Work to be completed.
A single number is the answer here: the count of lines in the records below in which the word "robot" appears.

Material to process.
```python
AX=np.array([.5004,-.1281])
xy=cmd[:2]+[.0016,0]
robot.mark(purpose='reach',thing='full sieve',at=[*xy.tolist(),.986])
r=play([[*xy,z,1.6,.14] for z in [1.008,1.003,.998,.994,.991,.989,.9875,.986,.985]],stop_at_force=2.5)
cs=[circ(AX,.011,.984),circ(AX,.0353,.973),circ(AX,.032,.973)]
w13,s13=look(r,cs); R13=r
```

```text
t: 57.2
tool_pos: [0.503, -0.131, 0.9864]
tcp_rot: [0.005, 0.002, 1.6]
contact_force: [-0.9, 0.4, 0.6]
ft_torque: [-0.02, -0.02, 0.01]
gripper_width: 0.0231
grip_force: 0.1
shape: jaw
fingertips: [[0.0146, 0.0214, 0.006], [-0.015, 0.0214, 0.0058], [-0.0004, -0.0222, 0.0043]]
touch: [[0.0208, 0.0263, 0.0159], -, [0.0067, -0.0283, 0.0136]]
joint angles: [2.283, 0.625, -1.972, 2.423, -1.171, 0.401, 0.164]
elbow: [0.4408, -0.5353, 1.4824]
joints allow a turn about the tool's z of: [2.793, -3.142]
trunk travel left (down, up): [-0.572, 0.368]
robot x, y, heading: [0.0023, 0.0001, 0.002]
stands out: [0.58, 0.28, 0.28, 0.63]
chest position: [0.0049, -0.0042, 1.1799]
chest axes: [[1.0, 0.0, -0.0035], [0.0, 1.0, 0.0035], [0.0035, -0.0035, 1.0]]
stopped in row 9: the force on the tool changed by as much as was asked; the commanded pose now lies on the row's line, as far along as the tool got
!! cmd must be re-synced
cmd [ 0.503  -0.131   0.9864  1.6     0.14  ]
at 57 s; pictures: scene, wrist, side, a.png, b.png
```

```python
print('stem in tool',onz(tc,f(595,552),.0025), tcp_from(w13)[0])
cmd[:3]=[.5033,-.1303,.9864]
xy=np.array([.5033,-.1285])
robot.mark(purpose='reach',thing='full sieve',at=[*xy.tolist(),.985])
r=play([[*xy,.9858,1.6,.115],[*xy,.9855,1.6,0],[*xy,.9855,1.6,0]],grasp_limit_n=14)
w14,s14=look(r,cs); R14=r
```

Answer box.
3